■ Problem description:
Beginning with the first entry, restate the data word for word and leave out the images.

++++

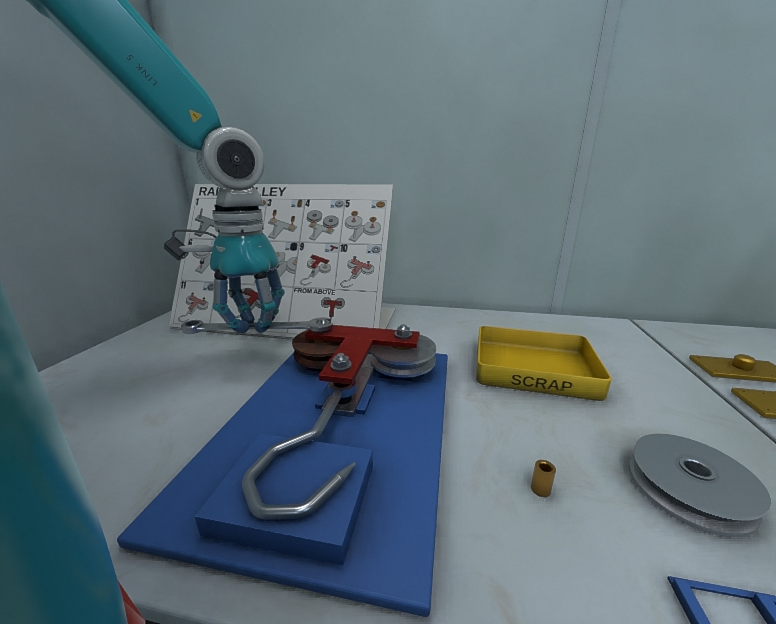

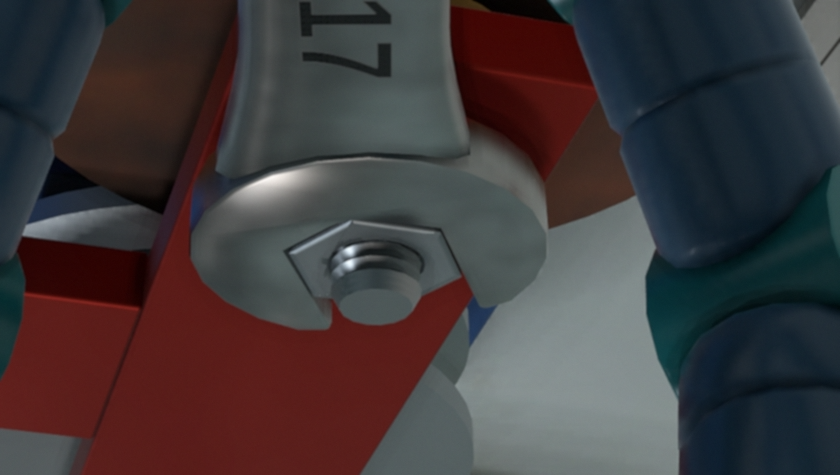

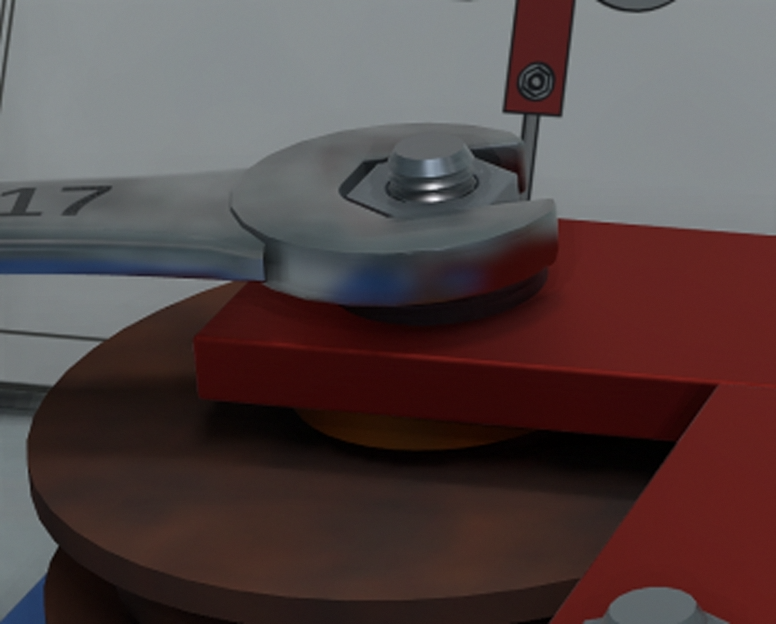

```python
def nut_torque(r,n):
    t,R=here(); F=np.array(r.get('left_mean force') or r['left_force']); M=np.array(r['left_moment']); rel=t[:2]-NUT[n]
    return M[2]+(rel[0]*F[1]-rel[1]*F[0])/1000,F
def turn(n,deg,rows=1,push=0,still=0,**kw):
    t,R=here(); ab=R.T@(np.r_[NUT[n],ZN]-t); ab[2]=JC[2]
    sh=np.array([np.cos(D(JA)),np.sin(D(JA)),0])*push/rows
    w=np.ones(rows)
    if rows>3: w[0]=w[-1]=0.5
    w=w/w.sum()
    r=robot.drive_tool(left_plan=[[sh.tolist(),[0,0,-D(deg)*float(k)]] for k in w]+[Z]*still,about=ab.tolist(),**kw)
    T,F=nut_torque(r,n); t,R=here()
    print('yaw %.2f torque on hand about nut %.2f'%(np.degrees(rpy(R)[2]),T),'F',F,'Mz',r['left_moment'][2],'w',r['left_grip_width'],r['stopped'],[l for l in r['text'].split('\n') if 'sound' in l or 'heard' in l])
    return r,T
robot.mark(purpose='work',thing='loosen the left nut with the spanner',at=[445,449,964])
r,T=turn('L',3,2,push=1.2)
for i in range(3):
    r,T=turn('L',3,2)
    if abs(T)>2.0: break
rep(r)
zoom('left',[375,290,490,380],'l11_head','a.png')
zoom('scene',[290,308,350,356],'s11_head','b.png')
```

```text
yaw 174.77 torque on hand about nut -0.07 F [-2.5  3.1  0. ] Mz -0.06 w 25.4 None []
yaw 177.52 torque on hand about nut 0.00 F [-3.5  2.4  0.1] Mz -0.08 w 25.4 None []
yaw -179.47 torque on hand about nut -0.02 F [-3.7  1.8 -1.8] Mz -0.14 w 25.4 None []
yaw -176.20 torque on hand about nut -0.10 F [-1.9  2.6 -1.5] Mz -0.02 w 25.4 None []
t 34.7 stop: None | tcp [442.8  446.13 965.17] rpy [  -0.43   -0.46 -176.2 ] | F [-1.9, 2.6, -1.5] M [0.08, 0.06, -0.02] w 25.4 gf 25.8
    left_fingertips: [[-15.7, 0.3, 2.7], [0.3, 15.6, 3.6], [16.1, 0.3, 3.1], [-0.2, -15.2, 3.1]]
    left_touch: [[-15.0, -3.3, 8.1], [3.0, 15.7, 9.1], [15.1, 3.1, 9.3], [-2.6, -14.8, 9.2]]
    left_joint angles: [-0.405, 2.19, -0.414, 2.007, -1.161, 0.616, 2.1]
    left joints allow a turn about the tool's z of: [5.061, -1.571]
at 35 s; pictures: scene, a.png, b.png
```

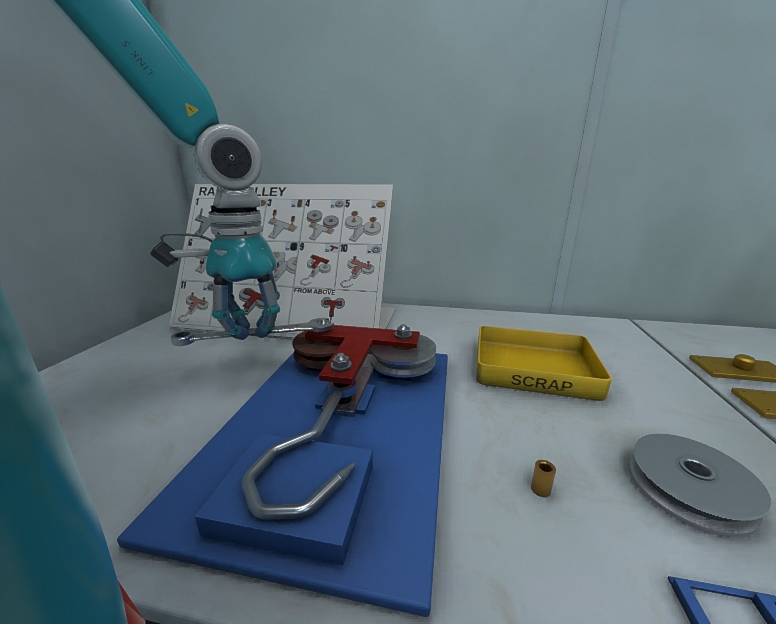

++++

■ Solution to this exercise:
```python
def nut_torque(r,n):
    t,R=here(); F=np.array(r.get('left_mean force') or r['left_force']); M=np.array(r['left_moment']); rel=t[:2]-NUT[n]
    return M[2]+(rel[0]*F[1]-rel[1]*F[0])/1000,F
def turn(n,deg,rows=1,push=0,still=0,**kw):
    t,R=here(); ab=R.T@(np.r_[NUT[n],ZN]-t); ab[2]=JC[2]
    sh=np.array([np.cos(D(JA)),np.sin(D(JA)),0])*push/rows
    w=np.ones(rows)
    if rows>3: w[0]=w[-1]=0.5
    w=w/w.sum()
    r=robot.drive_tool(left_plan=[[sh.tolist(),[0,0,-D(deg)*float(k)]] for k in w]+[Z]*still,about=ab.tolist(),**kw)
    T,F=nut_torque(r,n); t,R=here()
    print('yaw %.2f torque on hand about nut %.2f'%(np.degrees(rpy(R)[2]),T),'F',F,'Mz',r['left_moment'][2],'w',r['left_grip_width'],r['stopped'],[l for l in r['text'].split('\n') if 'sound' in l or 'heard' in l])
    return r,T
robot.mark(purpose='work',thing='loosen the left nut with the spanner',at=[445,449,964])
r,T=turn('L',3,2,push=1.2)
for i in range(3):
    r,T=turn('L',3,2)
    if abs(T)>2.0: break
rep(r)
zoom('left',[375,290,490,380],'l11_head','a.png')
zoom('scene',[290,308,350,356],'s11_head','b.png')
```

```text
yaw 174.77 torque on hand about nut -0.07 F [-2.5  3.1  0. ] Mz -0.06 w 25.4 None []
yaw 177.52 torque on hand about nut 0.00 F [-3.5  2.4  0.1] Mz -0.08 w 25.4 None []
yaw -179.47 torque on hand about nut -0.02 F [-3.7  1.8 -1.8] Mz -0.14 w 25.4 None []
yaw -176.20 torque on hand about nut -0.10 F [-1.9  2.6 -1.5] Mz -0.02 w 25.4 None []
t 34.7 stop: None | tcp [442.8  446.13 965.17] rpy [  -0.43   -0.46 -176.2 ] | F [-1.9, 2.6, -1.5] M [0.08, 0.06, -0.02] w 25.4 gf 25.8
    left_fingertips: [[-15.7, 0.3, 2.7], [0.3, 15.6, 3.6], [16.1, 0.3, 3.1], [-0.2, -15.2, 3.1]]
    left_touch: [[-15.0, -3.3, 8.1], [3.0, 15.7, 9.1], [15.1, 3.1, 9.3], [-2.6, -14.8, 9.2]]
    left_joint angles: [-0.405, 2.19, -0.414, 2.007, -1.161, 0.616, 2.1]
    left joints allow a turn about the tool's z of: [5.061, -1.571]
at 35 s; pictures: scene, a.png, b.png
```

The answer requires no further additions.